When you compare synthetic insulation to organic insulation you will find that is far less common, which drastically affects the cost.

Additionally, because of the added material, installing organic insulation is much more difficult. Nonetheless, organic insulation is still a viable option for anyone looking to keep their house warm in the chilly months, while saving money on their energy bills.

Because of its ability to keep its form and because of its strength, Bamboo fibre is quite often used in organic insulation and is a great option.

Why Should I Insulate My Flooring?

The majority of carpets aren’t very good insulators unless you opt for a particularly thick carpet with a deep pile, which is why carpet insulation is usually crucial.

Carpets, by design, are there to create a warm and soft feeling on your feet when you walk on them, and other than the aesthetics, that’s pretty much their one purpose. Although carpets are warmer than hard floors, they won’t do much to keep a room warm by themselves.

Newly constructed properties always come with floor insulation as standard prior to laying carpet, whereas older properties, often with concrete or timber floors, often aren’t well insulated and tend not to hold heat well. This is why it is so important to have adequate insulation installed in the property, as well as insulating under any carpet or flooring areas.

What Are the Benefits of Under Carpet Insulation?

Installing under carpet insulation comes with numerous benefits. Let’s have a look at some of the main ones:

#1 Under carpet insulation forms a damp proof membrane and helps to prevent moisture, reducing the likelihood of mould, odours, and mildew build-ups.
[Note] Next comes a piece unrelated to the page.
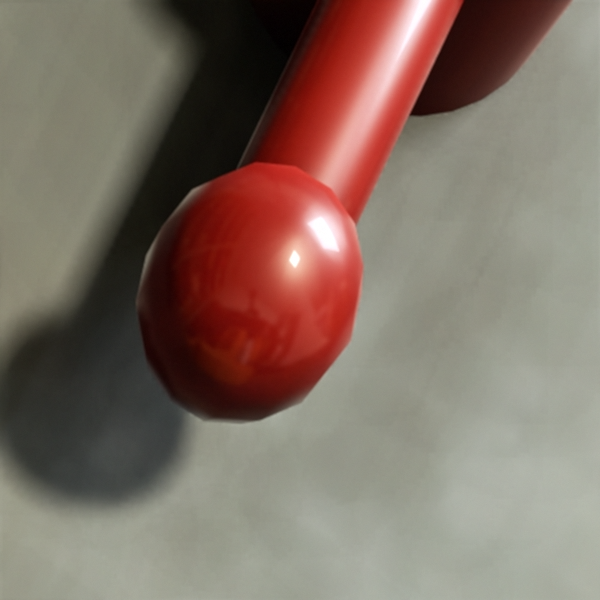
It also helps to prevent rising damp and can also warm a room enough to dry it out before mould can grow.

#2 Another advantage of under carpet insulation is its environmental benefits. Energy conservation is a top priority for energy efficiency and by improving the problem of a warm floor by installing under-carpet insulation, homeowners can get one step closer to achieving it.

#3 Much like underlay, installing under carpet insulation will add a bouncy layer of comfort to your flooring. Carpets aren’t usually manufactured with a cushioned backing, and although a carpet is softer than a wooden floor, adding a layer of under carpet insulation beneath will give you that lovely bouncy feel each time you walk on it.
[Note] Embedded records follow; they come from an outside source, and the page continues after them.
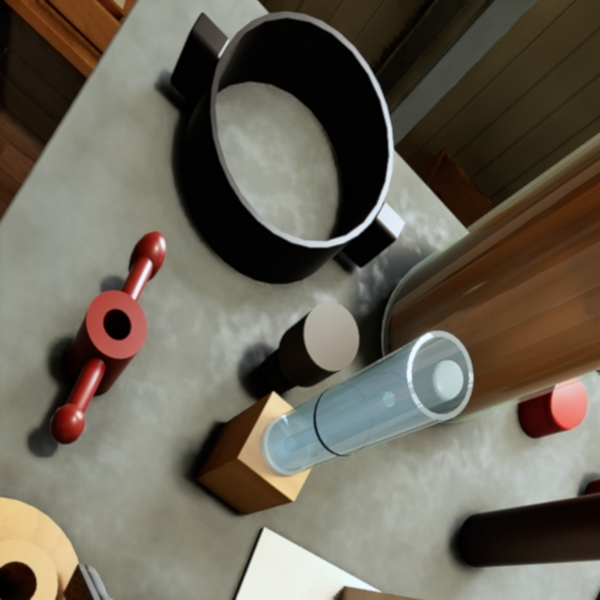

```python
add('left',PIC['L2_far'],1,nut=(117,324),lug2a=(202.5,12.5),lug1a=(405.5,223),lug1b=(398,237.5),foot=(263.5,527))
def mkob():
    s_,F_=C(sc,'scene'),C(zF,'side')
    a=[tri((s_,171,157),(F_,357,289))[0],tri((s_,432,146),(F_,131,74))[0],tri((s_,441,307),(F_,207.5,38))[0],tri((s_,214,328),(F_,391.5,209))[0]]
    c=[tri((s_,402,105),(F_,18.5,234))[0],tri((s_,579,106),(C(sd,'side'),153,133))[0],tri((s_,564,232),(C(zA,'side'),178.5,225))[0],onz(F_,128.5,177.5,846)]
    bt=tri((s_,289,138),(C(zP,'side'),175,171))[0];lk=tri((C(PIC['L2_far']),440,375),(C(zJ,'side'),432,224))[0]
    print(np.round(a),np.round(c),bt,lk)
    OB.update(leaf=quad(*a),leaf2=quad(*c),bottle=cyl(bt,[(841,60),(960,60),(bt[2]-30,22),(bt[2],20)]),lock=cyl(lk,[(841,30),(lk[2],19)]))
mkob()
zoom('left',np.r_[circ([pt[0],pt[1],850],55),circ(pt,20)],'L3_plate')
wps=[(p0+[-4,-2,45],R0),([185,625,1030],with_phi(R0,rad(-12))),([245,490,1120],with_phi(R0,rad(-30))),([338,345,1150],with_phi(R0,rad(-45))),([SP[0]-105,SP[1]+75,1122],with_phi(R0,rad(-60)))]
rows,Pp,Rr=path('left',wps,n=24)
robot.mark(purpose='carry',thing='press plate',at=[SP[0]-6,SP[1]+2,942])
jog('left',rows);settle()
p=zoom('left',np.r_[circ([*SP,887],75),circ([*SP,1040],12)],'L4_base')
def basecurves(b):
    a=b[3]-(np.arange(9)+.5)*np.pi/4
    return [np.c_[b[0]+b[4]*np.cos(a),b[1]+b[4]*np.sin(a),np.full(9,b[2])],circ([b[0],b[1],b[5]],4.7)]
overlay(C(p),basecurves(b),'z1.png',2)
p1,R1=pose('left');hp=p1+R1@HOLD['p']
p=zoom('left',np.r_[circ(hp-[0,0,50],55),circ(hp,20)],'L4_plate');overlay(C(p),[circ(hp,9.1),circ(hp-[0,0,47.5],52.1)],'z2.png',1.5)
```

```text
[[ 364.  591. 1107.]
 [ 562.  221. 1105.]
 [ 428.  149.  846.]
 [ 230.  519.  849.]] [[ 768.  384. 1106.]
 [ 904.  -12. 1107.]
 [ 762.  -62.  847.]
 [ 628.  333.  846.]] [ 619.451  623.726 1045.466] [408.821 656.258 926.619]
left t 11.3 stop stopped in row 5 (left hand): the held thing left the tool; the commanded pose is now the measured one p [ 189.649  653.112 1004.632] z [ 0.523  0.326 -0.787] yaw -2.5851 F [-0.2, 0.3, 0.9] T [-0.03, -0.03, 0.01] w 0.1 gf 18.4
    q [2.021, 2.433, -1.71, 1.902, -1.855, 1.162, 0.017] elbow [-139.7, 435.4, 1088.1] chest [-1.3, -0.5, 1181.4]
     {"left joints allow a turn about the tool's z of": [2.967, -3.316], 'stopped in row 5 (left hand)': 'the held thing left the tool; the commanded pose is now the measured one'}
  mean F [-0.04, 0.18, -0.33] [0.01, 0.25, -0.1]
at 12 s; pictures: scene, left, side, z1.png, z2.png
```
Do I Need Under Carpet Insulation?

Natural flooring is decidedly hard and cold and comes as standard in many older properties. If this is the case, then installing under carpet insulation is highly recommended as it will prevent cold air penetrating rooms. Not only will your floors be more comfortable to walk on, but with the added insulation you could actually save £100s a year on your bills, so it is definitely worth looking into.
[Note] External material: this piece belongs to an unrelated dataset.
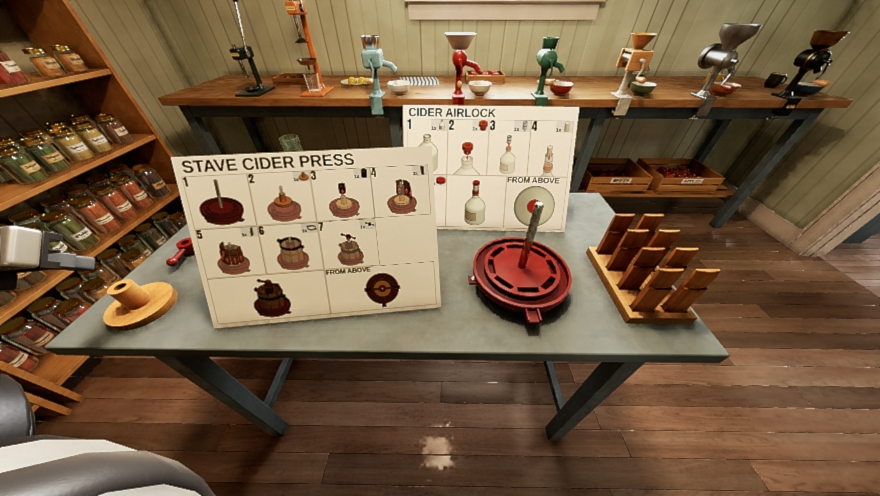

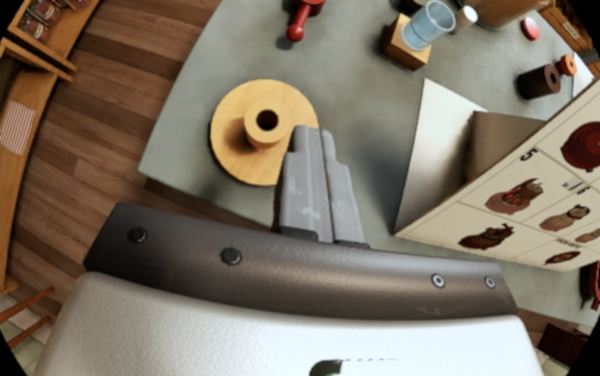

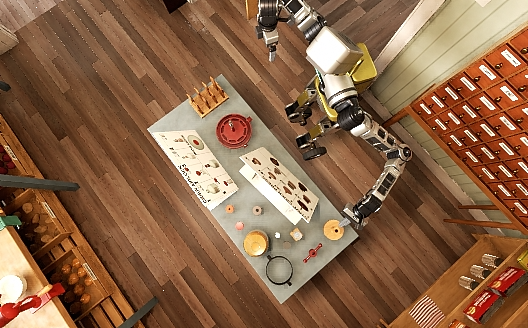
If you are not sure whether you need under carpet insulation, the best thing to do is check your floors by lifting potions of carpet and seeing if there are any noticeable draughts. If you have a lot of draught issues then insulated underlay may be the right option for you.

Insulating carpet underlay is just one of many ways to improve your home’s efficiency

There are numerous other ways you can reduce your energy bills and help to insulate your home, it all depends on the type of property you live in and of course your budget. Installing double or even triple-glazed windows is a surefire way to prevent cold air coming in and reduce the amount of heat you lose from your home.

Ensuring that your loft is insulated is also essential. Heat rises and you would be surprised at the amount of heat the average home loses through its loft space.

Again, if you live in an older-style house you may not have any wall insulation. If you think this is the case then installing wall and loft insulation will ensure that your energy bills are kept as low as possible all year.